What if San Francisco city government could spot a problem before it was a big problem? Without doubt, that would make the city government smarter, faster and maybe even less expensive.

But there hasn’t been a government crystal ball that could spot problems in advance.

Until now.

Gov 2.0 and the Twitter Predictor

Over the past year, a number of academics have been taking a look at Twitter and other social networks and asking if this fire hose of data could be digested to predict future behavior, such as crime patterns, or to predict future events, like outbreaks of communicable diseases.

The answer from experts – a cautious “yes.”

Already, Twitter is being used to successfully predict movie grosses and even future stock trends. Now some futurists are even suggesting that using the Web 2.0 data stream to predict future criminal behavior can’t be far behind.

For many of us this raises the specter of Big Brother. But if an analysis of the social media data stream could predict the outbreak of gang violence, or a deadly flu, wouldn’t you want government to have the ability to access that data and act on it to save lives?

That is the debate we are about to have.

From CompStat to Twitter: Gov. 2.0 Leaps Forward

Already, some cities are experimenting with data driven algorithms to predict crime trends. This is a technology built on the 1980’s CompStat model, which used early mapping software to spot crime patterns and then deployed police and other resources to reduce those crime hotspots.

While tremendously powerful, and widely credited with helping cities where CompStat was employed to dramatically lower crime, the data was essentially looking backward. It was a pretty good guess that crime would occur where crimes had already occurred. But the CompStat model was built to spot trends – not to predict them.

In the last year the Los Angeles Police Department won a $3 million federal grant to use internal crime data to see if future crime trends could be predicted. This “predictive policing” model looks for “micro trends” in police reports and other internal data and seeks to spot future trends.

This is basically CompStat on steroids – taking the existing model and applying modern computing power and a predictive algorithm.

A Twitter Crystal Ball

In the last two years social scientists and marketers have been looking at the nearly daily Everest of data being generated by social media and asking if it can be used to predict trends in real time.

Google was an early pioneer of using search data for social purposes. Their Google Flu Tracker spotted word searches that predicted flu outbreaks and mapped that data for use by concerned residents and government health agencies.

Now a new startup, called Sickweather is doing the same thing ¬ – but using the Twitter (and Facebook) stream to spot where colds, flues and other maladies large and small are clustered. Presumably residents, or health agencies, could monitor a product like Sickweather for outbreaks. For example, if they saw that eating sprouts was creating health problems – agencies could investigate if E. Coli was lurking in the veggies and regular residents could switch to romaine until the “Sickweather” had passed.

This is just one of the many uses of the real time search data being provided by Twitter. While Google used its propriety search database to create Google Flu Tracker, the Twitter stream is searchable by any company or agency looking to spot trends.

An Automatic 311

While the city’s pioneer 311 system has helped make it easier for residents to lodge complaints and to gather information, it is still far, far from its original promise. The idea of 311 was that it would be a management tool – allowing policy makers and administrators to gather data, spot trends and act on them.
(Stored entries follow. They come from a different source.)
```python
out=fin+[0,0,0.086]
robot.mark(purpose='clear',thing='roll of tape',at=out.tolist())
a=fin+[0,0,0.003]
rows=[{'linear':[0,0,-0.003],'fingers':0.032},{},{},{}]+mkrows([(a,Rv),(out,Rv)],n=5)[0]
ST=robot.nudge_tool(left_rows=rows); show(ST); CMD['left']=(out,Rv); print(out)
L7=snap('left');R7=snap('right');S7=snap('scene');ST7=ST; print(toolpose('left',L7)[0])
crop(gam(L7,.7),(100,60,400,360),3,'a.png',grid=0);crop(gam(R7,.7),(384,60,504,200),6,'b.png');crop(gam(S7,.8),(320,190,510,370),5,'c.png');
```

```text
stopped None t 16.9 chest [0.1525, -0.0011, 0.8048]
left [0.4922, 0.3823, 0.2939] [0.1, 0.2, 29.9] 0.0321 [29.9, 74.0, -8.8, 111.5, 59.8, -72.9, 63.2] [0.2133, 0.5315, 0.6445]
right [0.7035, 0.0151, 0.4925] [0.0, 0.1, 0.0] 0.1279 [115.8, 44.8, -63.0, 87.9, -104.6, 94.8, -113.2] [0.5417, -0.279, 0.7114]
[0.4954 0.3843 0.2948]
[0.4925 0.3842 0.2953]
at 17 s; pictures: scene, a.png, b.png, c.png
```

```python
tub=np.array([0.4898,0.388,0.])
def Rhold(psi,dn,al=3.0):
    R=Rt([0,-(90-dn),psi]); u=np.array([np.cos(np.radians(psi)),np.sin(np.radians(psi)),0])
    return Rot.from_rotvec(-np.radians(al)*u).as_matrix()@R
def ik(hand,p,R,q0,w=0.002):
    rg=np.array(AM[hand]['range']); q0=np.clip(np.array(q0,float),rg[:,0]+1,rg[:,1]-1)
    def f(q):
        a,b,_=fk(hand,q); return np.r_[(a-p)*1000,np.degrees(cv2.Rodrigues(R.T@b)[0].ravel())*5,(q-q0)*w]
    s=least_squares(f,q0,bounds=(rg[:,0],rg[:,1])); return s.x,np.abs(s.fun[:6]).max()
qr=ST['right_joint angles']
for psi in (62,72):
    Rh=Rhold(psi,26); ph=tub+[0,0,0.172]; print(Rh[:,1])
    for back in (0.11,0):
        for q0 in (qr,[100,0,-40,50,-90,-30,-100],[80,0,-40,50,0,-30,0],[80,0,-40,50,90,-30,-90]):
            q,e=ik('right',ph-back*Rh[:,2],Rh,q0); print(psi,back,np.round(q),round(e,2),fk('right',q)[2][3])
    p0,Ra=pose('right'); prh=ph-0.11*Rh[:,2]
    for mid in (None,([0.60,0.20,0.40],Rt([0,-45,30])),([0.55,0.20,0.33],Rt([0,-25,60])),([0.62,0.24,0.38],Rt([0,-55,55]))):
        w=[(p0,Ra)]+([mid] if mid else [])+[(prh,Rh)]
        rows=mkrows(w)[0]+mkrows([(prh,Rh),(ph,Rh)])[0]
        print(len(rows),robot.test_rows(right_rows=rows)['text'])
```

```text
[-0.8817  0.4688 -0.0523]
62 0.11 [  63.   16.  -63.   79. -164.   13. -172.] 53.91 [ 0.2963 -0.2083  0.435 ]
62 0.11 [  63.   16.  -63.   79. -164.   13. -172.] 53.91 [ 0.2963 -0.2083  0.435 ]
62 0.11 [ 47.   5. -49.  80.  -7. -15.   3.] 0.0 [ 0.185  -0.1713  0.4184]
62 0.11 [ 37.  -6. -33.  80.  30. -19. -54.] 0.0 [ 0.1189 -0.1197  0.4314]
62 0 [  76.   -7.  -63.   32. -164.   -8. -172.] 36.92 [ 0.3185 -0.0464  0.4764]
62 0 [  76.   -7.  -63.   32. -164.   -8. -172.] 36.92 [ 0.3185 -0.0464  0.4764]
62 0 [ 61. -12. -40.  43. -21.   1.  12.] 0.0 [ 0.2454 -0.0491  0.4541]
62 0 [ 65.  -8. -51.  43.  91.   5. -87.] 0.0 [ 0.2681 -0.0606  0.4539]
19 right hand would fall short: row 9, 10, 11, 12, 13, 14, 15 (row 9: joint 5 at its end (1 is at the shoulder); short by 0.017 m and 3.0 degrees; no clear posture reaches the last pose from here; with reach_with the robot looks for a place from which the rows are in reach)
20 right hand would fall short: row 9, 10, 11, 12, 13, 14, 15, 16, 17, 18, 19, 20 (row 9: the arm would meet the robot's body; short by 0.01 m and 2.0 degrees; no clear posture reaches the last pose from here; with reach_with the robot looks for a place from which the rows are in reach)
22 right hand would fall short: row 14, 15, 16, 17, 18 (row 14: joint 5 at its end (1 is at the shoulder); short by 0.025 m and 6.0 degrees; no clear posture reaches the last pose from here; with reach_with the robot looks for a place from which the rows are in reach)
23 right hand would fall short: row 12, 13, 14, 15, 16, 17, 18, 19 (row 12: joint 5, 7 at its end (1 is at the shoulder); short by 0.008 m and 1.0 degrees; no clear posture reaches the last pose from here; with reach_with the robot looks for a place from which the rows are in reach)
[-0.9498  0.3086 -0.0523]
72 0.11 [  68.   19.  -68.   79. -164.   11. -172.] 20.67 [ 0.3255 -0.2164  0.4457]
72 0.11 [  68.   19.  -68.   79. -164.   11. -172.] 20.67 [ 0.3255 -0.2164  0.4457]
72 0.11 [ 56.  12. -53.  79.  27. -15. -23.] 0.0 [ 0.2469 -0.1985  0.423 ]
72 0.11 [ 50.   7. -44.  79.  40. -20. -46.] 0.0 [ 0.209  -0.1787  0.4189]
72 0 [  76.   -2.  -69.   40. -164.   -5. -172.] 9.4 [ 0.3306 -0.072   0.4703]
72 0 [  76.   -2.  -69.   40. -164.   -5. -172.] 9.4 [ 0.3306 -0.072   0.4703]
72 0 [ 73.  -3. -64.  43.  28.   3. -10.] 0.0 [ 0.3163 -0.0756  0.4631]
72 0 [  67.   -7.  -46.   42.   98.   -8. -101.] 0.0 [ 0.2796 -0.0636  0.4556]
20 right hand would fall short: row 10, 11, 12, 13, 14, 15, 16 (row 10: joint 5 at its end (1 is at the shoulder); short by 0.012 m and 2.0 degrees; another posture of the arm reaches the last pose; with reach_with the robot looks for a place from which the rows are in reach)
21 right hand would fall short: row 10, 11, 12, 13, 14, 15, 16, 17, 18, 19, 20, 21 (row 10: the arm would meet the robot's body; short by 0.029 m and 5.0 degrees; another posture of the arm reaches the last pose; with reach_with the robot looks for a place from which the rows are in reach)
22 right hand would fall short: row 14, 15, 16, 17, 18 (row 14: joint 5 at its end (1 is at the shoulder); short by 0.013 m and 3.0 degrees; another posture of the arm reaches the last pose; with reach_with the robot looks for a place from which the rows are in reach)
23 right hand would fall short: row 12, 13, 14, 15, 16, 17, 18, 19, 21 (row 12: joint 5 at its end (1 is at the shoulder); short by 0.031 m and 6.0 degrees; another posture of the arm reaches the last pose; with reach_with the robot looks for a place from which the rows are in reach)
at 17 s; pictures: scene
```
That, largely, has not happened. But what if we could have Sickweather for all kinds of trends?

LandLordWeather.com could predict if tenants were having problems with landlords. GiantPothole.com could see where the worst potholes were clustered. You get the idea.

Instead of waiting for problems to happen – or waiting for residents to complain – an effective use of Government 2.0 would be monitor the Twitterverse in real time to see what residents want or need from San Francisco city government.

An Answer in Algorithms

Here at Reset’s virtual HQ, Pandora is playing right now. It has accurately predicted that Warren Zevon was what we wanted to hear next. A small little service provided by a powerful algorithm crunching data.

As Gov 2.0 advances, the next step is to see if we can get troubled city governments like San Francisco to change their tune by using predictive tools and the mountains of publicly available data.